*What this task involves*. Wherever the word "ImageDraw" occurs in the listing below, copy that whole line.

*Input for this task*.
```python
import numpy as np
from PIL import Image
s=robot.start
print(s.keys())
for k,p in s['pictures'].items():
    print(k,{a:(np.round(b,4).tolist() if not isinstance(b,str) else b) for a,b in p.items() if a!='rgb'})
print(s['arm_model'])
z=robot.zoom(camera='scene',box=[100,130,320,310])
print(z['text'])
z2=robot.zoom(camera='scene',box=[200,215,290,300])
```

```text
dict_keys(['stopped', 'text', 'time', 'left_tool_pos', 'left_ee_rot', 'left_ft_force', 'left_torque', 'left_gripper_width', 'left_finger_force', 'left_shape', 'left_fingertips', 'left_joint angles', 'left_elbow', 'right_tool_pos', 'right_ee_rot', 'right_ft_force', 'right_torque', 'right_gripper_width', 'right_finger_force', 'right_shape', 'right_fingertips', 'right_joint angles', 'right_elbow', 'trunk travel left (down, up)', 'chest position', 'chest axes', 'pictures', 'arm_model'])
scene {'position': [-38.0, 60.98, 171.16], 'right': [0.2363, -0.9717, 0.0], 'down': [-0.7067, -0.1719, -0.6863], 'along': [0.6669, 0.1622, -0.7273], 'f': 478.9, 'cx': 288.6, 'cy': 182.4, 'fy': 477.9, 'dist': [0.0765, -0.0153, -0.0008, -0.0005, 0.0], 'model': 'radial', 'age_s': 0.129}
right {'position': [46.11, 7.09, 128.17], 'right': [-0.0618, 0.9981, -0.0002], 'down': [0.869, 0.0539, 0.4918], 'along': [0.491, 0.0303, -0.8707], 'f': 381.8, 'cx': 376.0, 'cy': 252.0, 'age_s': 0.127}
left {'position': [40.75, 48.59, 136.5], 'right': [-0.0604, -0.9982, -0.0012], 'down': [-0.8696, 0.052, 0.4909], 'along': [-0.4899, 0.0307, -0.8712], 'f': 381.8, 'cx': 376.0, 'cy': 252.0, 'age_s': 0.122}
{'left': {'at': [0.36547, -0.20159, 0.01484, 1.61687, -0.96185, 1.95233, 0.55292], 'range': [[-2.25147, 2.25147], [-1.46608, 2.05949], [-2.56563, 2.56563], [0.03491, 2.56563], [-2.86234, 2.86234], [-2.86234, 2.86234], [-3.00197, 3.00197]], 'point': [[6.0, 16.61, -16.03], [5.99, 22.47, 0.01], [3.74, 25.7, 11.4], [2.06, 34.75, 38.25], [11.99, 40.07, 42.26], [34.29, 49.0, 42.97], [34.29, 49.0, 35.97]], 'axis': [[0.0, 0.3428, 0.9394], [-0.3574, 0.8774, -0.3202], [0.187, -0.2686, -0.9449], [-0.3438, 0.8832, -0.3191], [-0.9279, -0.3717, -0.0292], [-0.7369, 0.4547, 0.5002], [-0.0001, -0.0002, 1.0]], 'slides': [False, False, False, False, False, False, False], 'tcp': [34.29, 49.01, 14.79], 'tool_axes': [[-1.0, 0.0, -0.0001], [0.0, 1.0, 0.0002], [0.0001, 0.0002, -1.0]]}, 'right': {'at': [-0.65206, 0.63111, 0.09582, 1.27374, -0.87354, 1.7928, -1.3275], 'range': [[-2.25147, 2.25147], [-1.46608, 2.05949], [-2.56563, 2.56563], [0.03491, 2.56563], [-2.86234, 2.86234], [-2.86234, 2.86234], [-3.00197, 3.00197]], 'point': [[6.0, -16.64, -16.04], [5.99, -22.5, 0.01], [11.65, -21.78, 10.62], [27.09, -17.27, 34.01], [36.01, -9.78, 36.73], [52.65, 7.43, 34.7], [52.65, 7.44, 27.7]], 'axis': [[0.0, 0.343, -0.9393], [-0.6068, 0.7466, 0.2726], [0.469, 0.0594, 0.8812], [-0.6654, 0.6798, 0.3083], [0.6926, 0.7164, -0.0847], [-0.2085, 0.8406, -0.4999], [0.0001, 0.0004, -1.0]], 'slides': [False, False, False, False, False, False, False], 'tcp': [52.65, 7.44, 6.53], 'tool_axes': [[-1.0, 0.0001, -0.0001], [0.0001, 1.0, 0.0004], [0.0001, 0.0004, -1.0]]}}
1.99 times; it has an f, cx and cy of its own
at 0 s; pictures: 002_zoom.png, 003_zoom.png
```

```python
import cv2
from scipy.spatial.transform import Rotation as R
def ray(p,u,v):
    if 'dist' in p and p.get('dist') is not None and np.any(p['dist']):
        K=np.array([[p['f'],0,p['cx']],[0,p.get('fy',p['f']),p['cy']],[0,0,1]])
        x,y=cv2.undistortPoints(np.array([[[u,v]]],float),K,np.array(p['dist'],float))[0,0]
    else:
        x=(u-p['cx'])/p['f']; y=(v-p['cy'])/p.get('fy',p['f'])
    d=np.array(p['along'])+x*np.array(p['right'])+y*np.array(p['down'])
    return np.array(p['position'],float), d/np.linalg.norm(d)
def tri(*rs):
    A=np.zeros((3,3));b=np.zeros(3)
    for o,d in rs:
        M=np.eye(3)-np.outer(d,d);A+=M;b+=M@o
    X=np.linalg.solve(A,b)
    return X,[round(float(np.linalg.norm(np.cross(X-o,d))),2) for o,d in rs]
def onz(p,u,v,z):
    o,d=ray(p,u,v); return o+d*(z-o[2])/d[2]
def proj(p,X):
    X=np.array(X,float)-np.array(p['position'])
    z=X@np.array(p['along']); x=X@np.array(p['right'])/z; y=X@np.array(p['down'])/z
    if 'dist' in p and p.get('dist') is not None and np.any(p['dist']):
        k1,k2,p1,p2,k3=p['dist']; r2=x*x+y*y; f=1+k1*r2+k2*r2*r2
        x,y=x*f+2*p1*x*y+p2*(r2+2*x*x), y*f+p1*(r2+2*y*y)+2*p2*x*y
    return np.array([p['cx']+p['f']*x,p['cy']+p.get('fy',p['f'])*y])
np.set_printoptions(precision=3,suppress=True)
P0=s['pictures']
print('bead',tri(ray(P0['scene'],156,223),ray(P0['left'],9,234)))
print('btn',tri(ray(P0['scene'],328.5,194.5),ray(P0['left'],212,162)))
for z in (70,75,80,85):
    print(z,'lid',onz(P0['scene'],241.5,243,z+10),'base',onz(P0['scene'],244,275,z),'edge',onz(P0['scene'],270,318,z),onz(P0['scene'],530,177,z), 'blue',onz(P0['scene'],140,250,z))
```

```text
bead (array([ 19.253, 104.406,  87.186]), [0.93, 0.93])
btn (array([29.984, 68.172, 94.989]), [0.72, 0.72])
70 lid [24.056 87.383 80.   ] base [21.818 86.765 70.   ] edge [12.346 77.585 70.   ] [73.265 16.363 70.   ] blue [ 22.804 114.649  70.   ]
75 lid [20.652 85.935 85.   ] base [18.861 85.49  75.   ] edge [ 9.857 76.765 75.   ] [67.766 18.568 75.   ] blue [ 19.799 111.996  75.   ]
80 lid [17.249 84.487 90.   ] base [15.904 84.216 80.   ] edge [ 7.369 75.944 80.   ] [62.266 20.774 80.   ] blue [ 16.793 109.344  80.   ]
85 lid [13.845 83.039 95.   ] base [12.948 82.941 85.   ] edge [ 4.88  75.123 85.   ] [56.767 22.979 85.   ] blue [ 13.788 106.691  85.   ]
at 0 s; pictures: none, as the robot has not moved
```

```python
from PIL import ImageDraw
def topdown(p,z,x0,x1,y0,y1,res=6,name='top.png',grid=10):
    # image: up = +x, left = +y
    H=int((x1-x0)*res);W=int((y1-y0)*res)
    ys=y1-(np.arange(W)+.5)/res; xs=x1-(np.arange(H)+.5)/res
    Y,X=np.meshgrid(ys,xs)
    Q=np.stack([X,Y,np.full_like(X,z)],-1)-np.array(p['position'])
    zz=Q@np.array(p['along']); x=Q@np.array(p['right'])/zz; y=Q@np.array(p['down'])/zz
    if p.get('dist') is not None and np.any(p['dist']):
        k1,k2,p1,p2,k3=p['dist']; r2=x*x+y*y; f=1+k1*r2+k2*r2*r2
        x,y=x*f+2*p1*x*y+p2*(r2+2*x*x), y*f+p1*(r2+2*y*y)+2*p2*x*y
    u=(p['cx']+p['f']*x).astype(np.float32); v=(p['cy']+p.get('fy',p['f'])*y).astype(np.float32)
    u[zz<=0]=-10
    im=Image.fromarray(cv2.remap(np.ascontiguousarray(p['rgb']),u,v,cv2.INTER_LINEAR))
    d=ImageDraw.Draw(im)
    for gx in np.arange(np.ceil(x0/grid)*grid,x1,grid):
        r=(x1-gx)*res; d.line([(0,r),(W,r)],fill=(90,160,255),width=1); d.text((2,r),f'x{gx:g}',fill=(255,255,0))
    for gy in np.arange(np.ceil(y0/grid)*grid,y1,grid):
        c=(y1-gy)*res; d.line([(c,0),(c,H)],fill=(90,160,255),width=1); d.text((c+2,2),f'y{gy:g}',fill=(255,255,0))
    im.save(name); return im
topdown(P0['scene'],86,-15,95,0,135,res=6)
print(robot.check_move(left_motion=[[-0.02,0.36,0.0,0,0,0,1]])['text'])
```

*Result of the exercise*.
from PIL import ImageDraw
    d=ImageDraw.Draw(im)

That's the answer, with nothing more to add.